フッ素はここ10年程前から、むし歯予防に効果があるとされています。しかしフッ素は摂取しすぎると歯牙フッ素症や骨フッ素症になるとも言われており、多量に摂取すると危険な毒物となります。(はみがき粉などに含まれているものは濃度が薄く危険性はありません。)販売されている商品も使用方法が多少ややこしいので、出来れば歯科医院でリスク程度を把握した上で、使用回数や説明を受けて使用することをお勧めします。
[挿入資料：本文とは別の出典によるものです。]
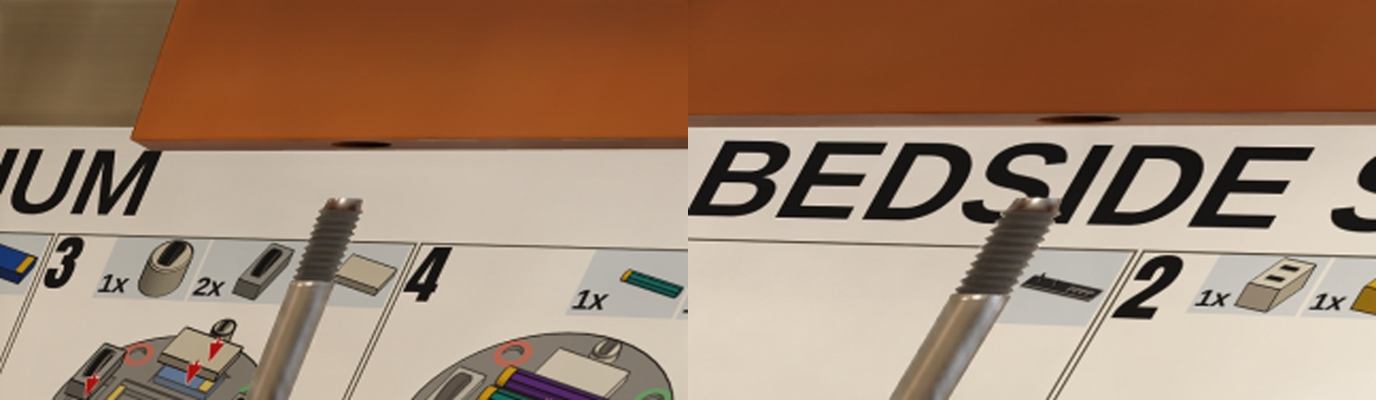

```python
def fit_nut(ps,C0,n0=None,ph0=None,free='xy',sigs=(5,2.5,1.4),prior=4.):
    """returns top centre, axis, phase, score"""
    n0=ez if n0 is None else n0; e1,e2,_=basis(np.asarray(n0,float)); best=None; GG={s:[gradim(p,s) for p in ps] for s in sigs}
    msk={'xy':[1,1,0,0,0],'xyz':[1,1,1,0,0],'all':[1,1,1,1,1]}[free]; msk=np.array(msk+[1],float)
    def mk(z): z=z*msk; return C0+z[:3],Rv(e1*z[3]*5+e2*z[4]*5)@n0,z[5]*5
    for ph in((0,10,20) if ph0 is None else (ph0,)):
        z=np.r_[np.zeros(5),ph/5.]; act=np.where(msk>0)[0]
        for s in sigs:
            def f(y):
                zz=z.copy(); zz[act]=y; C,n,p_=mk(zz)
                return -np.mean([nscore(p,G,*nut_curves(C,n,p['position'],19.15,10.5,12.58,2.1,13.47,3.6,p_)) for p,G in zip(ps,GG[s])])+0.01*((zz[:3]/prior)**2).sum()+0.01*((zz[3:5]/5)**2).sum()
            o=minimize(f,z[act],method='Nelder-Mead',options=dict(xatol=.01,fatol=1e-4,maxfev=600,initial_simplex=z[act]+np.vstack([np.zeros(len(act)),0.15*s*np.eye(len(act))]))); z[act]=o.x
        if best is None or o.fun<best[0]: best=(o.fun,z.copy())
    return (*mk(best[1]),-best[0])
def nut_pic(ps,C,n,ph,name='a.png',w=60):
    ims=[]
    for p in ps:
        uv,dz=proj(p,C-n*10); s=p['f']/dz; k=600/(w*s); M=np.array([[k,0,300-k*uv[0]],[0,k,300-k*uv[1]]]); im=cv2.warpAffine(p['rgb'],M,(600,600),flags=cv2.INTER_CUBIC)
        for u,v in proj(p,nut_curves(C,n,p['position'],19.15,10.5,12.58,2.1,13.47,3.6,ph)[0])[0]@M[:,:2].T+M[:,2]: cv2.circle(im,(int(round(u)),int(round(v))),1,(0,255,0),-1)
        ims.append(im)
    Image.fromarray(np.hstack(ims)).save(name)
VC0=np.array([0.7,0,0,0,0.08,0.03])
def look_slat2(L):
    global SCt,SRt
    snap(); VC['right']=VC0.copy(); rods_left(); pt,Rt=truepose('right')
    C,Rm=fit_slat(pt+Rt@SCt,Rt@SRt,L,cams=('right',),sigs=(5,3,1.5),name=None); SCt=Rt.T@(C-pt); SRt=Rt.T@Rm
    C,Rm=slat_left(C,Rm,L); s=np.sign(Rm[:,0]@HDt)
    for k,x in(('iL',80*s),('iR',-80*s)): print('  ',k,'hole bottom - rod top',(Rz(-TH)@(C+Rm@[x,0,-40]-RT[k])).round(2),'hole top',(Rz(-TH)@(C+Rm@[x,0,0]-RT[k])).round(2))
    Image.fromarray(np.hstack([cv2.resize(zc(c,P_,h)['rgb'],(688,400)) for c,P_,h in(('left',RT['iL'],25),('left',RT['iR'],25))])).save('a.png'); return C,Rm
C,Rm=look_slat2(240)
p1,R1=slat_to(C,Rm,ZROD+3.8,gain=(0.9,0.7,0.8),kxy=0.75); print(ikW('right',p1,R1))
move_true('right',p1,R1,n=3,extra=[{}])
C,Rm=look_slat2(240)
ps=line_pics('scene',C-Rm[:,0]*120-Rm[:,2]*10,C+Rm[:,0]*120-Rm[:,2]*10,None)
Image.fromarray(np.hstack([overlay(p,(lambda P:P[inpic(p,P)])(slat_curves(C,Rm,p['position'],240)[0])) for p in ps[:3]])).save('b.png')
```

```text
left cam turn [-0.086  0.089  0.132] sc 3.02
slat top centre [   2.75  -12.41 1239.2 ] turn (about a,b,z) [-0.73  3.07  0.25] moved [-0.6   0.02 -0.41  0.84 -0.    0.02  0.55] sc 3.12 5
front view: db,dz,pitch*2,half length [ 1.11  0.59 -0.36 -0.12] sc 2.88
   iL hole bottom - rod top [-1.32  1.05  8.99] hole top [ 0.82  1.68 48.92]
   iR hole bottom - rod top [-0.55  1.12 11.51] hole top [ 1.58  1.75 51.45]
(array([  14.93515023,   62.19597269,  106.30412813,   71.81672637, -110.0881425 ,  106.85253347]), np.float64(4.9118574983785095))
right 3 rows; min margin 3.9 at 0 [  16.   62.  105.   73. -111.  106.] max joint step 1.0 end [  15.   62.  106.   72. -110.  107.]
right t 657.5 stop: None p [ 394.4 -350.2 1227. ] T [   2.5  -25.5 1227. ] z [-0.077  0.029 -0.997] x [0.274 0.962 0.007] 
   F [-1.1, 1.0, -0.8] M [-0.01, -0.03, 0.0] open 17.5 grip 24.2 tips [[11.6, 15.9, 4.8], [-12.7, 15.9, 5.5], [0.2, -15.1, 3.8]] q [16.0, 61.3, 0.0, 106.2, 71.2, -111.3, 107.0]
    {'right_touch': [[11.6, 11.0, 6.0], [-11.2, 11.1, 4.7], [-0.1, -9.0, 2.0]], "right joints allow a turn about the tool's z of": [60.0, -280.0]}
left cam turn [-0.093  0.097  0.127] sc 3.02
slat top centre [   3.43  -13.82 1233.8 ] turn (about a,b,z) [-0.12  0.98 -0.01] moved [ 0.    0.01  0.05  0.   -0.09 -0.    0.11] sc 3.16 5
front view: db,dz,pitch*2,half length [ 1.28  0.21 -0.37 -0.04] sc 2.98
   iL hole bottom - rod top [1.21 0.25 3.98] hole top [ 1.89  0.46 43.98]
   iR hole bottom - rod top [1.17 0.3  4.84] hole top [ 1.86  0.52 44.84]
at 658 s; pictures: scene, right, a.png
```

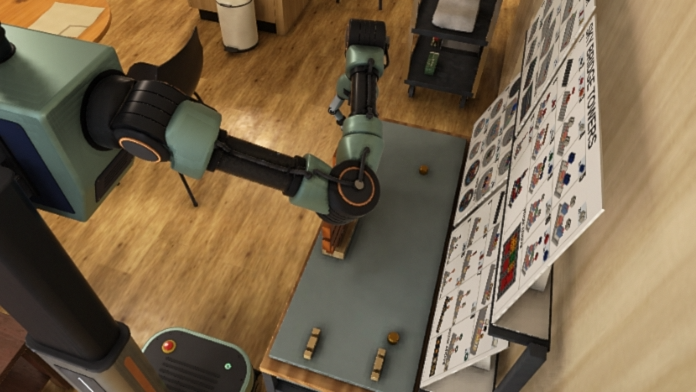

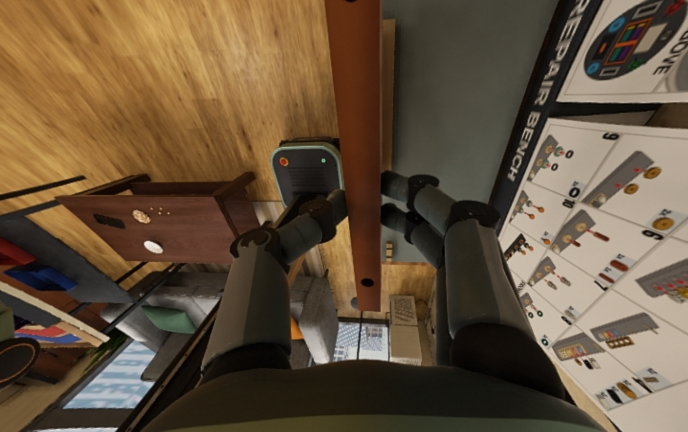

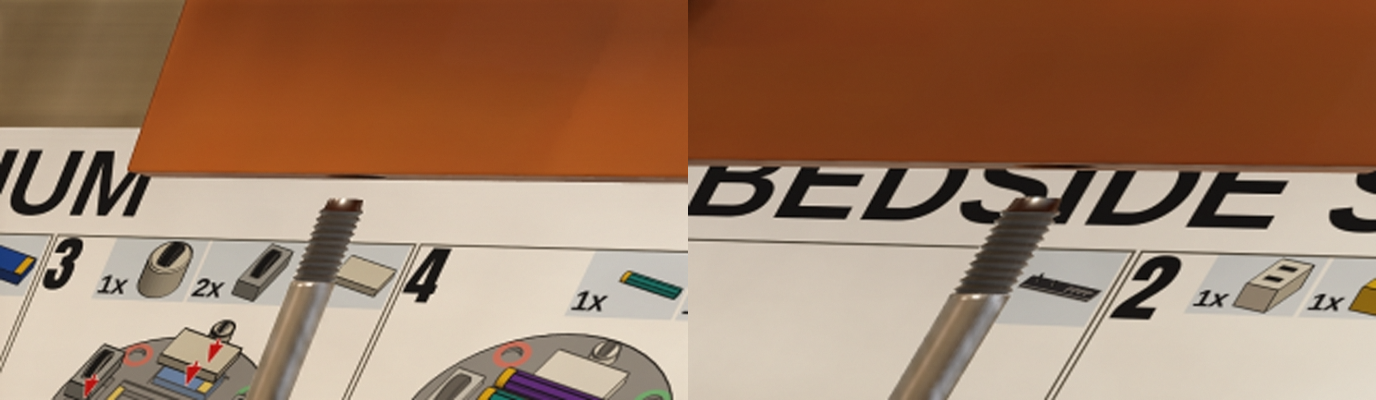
歯周病は歯みがきをしていてもプラーク(歯垢)が残っていれば進行していきます。歯みがきを正しく行い、プラーク(歯垢)を機械的に除去することで、歯肉の炎症を改善できます。また、ブラッシング(歯みがき)のマッサージ効果で歯肉の上皮を固く角化させ、新鮮な血液を送り込むことで自然治癒力を高めます。歯みがきは歯みがきは正しく、こまめに行うことが大切です。